Association of fatty acid desaturases gene expression with the FADS1 rs174547 genotype in a subgroup of 410 individuals. (A) Volcano plots representing the significance [−log10(P-value)] vs. the fold change [Log2(Fold Change)] for differentially expressed genes in CC vs. TT (left), CC vs. CT (middle), and CT vs. TT (right) comparisons. Each gene is represented by a dot with grey dot corresponding to false discovery rate > 0.05 and red dot to false discovery rate < 0.05. (B) Normalized intensities of FADS2 (left panel) and FADS1 (right panel) according to FADS1 rs174547 genotype. Normalized intensities have been extracted from cluster IDs TC1100011050.hg.1 and TC1100013022.hg.1, representing FADS1 and FADS2 gene expression, respectively. Mann–Whitney–Wilcoxon significancce at: *P < 0.05, **P < 0.01, ***P < 0001. ns, non-significant; P > 0.05.

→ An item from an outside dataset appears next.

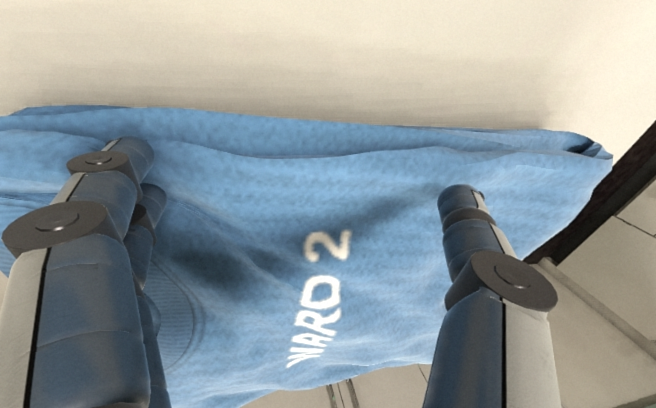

In age- and sex-adjusted analyses, FADS2 expression was negatively associated with PWV [β −0.16 (−0.3; −0.02), P = 0.03]. The significance was slightly increased after adjustments for BMI and SBP [β −0.19 (−0.32; −0.05), P = 0.01; ]. No significant association was found for FADS1 expression with PWV (). Sex-stratified analyses revealed a stronger negative association between FADS 2 mRNA and PWV in males than females ().

Discussion

Three major findings supporting the role of omega-3 PUFA, FADS1 locus variant, and FADS2 expression in arterial stiffness emerge from the present study. First, the FADS1 locus variant was significantly associated with PWV. Second, differential associations between the FADS1 locus variant and PWV were observed depending on the omega-3 PUFA intake, with high omega-3 PUFA intake attenuating the FADS1 locus variant-dependent associations. Third, carriers of the minor FADS1 locus variant exhibited increased expression of FADS2 without alterations of FADS1 expression. Taken together, these findings point to an association of FADS with PWV contingent on omega-3 PUFA intake.

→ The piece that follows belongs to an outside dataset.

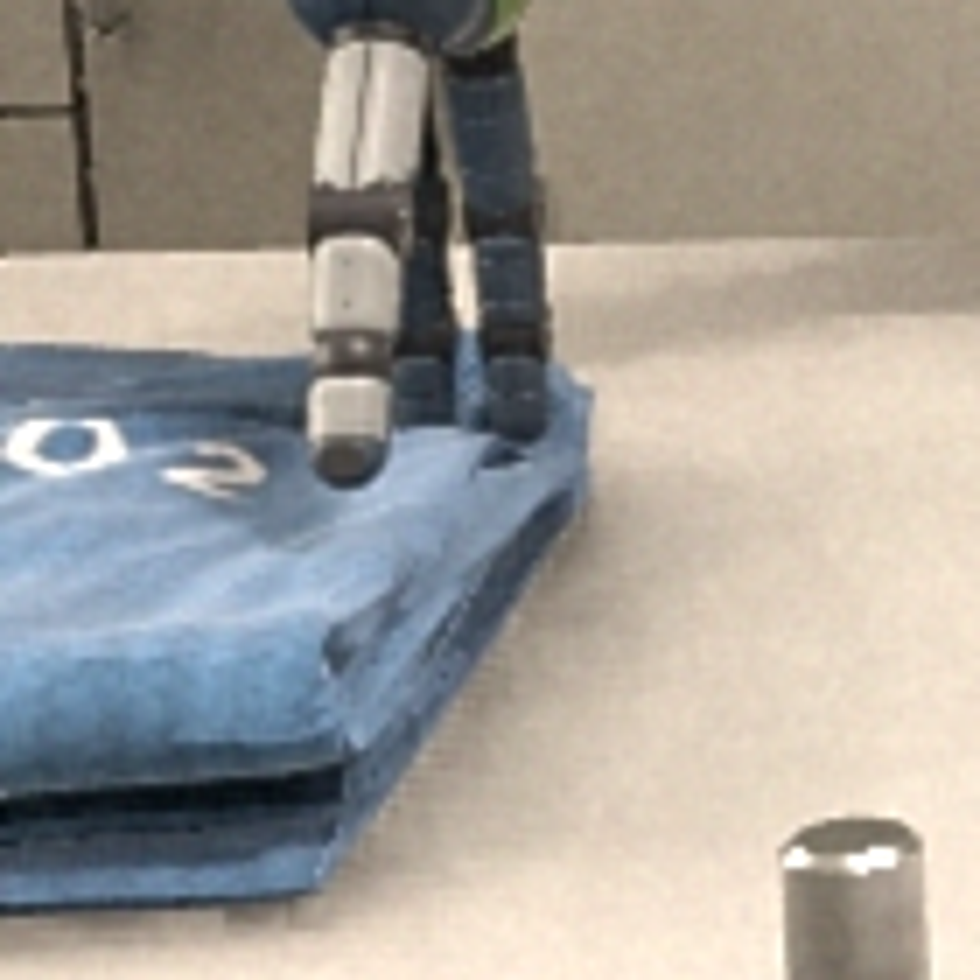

The association of higher EPA and DHA intake with lower PWV lost statistical significance after adjustments in the present study. In a subgroup analysis of the Age, Gene/Environment Susceptibility-Reykjavik (AGES-Reykjavik) Study, circulating levels of EPA and DHA, but not FFQ-evaluated fish oil consumption, were associated with lower cfPWV.[12] Likewise, in 351 subjects from the HealthTrack Study, omega-3 PUFA intake was not significantly associated with brachial-ankle PWV.[13] Beneficial effects of omega-3 PUFA on arterial stiffness have received support from interventional studies showing lowered PWV after fish oil supplementation.[30] Cardiovascular risk factors, PUFA levels and doses, as well as differential effects of EPA and DHA are some possible factors behind the conflicting results from both observational studies of PUFA intake and/or levels and clinical trials of omega-3 PUFA supplementation.[9]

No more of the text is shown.